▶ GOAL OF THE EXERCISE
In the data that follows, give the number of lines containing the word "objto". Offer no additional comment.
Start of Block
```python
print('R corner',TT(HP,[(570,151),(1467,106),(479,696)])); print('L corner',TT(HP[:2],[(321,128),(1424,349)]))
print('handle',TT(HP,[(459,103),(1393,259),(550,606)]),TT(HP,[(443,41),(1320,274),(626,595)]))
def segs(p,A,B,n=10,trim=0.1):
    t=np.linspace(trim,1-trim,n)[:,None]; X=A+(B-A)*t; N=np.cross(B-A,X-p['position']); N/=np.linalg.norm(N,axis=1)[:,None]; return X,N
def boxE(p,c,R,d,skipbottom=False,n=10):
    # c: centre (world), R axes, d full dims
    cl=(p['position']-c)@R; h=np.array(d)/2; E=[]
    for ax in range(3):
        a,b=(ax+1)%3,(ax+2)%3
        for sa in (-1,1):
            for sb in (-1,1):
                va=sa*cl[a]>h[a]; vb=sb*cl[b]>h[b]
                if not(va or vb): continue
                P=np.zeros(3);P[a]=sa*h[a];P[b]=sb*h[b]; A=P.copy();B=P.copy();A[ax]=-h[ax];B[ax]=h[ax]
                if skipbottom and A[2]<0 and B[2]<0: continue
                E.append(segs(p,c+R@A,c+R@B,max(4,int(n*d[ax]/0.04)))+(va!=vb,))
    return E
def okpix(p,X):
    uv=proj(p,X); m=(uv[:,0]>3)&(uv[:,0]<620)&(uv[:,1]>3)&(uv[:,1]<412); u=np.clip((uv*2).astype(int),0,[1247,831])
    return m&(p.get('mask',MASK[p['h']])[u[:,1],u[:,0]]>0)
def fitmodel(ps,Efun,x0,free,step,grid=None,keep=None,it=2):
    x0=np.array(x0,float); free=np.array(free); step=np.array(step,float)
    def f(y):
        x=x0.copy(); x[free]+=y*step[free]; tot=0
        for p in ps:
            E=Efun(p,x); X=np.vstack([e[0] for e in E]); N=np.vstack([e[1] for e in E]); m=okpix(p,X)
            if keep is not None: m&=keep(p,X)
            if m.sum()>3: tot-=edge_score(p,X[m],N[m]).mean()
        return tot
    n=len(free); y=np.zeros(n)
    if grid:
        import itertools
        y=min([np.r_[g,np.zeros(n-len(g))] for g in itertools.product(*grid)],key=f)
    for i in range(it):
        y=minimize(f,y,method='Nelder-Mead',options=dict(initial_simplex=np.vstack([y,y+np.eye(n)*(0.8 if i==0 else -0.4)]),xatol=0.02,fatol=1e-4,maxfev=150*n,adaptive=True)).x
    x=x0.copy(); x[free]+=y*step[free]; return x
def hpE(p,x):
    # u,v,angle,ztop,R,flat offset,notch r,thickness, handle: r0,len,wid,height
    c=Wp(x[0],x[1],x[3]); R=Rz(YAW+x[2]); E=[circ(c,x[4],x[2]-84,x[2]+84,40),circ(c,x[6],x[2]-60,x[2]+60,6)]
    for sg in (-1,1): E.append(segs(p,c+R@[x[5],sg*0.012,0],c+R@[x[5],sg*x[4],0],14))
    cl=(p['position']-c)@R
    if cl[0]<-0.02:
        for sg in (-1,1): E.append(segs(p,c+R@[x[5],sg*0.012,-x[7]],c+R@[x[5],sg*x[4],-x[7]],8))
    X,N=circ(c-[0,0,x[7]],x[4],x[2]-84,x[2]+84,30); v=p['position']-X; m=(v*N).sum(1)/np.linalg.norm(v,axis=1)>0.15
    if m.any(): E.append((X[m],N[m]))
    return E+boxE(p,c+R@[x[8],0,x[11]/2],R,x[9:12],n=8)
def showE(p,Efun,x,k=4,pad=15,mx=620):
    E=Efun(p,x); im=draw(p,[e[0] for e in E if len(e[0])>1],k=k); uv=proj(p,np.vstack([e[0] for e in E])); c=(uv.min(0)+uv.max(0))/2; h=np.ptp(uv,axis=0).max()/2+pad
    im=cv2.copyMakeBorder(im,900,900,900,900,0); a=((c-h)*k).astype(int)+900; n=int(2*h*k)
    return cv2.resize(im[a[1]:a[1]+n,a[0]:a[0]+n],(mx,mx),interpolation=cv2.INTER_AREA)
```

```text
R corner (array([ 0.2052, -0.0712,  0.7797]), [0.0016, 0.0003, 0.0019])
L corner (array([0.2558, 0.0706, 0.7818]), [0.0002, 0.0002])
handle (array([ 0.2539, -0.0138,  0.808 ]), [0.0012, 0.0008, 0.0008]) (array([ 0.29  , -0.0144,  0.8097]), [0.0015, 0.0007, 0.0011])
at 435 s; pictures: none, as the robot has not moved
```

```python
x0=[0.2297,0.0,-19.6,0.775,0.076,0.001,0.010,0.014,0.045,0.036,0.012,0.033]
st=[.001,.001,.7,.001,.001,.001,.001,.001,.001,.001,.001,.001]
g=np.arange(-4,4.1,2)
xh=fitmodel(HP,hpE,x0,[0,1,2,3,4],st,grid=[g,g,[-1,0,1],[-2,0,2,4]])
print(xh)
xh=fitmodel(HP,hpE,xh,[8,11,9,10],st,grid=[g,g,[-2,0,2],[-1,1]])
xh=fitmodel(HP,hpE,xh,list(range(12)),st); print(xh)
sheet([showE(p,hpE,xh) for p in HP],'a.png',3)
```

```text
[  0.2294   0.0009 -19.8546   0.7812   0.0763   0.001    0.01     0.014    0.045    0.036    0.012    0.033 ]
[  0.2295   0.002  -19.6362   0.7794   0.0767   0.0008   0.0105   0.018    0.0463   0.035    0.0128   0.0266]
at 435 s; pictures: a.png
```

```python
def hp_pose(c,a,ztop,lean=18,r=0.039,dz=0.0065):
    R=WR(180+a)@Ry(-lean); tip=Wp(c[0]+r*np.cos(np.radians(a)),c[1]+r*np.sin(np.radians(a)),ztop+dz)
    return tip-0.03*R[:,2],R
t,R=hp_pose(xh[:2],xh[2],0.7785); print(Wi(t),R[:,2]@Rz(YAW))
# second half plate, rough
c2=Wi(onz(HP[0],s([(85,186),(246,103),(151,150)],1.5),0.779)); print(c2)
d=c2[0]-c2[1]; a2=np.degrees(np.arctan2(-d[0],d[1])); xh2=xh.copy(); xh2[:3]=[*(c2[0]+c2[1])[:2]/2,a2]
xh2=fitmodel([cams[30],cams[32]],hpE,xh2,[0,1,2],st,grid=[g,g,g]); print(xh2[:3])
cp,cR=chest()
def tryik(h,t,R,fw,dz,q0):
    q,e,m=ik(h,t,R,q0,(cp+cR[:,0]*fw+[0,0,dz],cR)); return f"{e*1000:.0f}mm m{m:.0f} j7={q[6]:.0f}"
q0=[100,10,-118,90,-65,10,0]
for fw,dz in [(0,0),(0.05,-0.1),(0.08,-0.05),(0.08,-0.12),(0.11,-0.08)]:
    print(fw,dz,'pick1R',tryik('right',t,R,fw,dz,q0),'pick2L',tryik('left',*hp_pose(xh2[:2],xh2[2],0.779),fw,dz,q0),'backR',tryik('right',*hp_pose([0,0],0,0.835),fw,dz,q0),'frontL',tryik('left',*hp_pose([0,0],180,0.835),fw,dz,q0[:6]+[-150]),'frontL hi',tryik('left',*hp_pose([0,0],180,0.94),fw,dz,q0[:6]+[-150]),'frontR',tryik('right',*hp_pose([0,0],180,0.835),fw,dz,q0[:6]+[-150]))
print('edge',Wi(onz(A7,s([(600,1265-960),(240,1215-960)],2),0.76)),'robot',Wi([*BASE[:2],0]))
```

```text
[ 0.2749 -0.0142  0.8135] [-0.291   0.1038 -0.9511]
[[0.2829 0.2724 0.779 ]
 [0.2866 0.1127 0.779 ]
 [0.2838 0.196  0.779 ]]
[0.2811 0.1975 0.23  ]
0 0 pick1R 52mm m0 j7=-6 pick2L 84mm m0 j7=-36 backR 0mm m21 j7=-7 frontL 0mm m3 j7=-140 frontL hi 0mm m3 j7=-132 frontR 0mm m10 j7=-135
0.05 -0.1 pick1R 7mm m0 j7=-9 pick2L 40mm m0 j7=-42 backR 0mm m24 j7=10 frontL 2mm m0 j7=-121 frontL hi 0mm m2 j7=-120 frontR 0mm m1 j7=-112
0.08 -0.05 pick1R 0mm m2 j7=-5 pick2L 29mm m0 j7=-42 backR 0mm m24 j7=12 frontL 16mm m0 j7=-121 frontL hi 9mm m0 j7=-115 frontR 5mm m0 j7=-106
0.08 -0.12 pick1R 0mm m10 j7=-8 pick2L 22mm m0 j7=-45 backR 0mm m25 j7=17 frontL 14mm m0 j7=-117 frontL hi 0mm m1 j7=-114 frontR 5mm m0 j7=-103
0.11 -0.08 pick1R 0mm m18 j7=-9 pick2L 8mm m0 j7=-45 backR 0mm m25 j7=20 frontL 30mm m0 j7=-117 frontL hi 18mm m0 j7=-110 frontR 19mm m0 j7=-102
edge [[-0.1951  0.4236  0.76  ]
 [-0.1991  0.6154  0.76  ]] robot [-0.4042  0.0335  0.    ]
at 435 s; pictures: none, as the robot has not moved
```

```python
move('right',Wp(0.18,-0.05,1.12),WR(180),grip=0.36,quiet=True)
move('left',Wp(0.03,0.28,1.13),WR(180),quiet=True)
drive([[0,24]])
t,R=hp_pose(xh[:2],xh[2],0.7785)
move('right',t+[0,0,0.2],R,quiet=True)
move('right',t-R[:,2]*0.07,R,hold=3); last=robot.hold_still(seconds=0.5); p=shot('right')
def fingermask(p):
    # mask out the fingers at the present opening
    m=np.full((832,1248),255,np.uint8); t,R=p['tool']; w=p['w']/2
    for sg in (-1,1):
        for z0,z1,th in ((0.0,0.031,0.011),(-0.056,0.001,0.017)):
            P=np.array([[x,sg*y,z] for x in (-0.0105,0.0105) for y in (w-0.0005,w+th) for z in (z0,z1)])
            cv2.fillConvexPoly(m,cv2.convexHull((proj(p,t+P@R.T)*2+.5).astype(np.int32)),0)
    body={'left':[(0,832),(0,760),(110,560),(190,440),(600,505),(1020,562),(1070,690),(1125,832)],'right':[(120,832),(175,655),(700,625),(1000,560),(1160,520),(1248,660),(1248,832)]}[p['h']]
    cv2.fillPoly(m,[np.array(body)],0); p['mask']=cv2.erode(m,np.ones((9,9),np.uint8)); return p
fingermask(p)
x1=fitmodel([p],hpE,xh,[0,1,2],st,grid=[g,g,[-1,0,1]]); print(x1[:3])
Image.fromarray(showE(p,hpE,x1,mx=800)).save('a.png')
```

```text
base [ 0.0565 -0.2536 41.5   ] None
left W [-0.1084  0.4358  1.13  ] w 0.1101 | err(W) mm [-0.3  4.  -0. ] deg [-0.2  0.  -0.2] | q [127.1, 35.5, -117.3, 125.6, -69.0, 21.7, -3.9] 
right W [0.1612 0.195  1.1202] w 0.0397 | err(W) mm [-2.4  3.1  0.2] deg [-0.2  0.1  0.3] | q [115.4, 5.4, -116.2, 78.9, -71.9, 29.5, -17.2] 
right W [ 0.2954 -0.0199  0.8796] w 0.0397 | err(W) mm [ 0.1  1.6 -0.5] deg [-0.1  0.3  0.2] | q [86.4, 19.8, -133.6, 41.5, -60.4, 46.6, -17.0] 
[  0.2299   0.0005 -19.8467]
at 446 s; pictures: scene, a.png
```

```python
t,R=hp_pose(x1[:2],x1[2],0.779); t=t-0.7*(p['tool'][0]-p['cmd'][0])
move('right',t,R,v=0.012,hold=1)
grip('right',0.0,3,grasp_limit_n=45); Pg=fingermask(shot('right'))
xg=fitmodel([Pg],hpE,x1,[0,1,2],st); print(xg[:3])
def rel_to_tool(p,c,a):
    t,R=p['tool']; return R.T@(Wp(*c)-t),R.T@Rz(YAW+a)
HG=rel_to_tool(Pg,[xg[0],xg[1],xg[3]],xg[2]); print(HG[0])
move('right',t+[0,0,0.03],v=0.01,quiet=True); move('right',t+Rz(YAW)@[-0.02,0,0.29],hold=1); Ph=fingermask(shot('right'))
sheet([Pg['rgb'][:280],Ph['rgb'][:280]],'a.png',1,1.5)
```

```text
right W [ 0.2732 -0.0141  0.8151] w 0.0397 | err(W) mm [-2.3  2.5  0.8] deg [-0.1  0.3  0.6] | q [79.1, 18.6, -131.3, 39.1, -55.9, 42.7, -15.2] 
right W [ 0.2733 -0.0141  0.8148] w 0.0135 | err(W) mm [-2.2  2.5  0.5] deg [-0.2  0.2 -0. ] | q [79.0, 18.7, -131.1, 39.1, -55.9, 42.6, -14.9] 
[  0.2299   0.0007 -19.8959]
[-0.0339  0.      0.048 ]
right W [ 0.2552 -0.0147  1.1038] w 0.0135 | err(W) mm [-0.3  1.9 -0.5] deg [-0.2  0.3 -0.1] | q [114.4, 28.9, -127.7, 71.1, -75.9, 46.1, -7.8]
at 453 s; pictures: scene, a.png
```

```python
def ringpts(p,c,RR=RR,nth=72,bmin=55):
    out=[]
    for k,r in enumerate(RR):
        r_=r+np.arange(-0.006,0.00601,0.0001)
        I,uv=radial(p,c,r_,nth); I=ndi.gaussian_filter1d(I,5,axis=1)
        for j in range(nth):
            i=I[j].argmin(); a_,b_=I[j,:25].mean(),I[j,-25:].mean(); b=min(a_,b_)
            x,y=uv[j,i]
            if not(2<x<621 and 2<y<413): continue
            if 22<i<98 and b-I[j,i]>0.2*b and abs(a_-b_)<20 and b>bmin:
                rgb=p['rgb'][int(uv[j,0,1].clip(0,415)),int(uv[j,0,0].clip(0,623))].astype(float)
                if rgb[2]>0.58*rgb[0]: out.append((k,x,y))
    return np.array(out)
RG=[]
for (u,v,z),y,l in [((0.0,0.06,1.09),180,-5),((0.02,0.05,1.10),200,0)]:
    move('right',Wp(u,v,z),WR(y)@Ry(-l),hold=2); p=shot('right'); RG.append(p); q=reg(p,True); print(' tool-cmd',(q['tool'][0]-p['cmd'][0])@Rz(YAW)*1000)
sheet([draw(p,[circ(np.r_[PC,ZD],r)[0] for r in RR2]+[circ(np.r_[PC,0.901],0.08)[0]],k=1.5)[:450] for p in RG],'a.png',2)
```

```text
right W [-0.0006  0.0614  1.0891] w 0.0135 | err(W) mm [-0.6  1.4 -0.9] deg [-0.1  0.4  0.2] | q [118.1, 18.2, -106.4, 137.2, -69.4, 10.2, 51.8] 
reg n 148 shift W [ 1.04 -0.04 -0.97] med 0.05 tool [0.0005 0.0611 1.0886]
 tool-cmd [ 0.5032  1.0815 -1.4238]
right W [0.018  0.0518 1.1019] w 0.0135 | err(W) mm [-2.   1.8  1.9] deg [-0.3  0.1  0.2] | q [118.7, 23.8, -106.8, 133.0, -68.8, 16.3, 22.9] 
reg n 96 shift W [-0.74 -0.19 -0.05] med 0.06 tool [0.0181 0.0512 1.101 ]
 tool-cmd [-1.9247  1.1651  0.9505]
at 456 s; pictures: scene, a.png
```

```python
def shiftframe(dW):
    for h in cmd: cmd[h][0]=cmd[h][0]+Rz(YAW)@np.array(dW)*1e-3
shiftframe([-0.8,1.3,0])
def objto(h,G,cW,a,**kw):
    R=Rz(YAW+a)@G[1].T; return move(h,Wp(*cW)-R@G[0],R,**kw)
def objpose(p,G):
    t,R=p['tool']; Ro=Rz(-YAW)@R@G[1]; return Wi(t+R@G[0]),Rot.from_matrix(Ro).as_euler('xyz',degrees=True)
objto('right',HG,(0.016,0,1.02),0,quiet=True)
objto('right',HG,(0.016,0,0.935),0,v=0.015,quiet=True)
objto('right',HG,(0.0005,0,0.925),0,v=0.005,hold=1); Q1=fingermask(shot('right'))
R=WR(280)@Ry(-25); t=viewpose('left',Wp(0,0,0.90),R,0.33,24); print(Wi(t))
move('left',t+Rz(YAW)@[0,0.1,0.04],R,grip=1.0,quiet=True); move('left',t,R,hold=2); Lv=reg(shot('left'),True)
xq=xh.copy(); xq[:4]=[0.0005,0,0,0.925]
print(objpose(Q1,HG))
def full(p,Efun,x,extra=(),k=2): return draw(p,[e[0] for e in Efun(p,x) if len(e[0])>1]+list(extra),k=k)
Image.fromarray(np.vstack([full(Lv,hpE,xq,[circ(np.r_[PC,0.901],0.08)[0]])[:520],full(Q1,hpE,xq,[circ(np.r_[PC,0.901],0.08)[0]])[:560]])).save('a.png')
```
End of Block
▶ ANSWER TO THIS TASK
4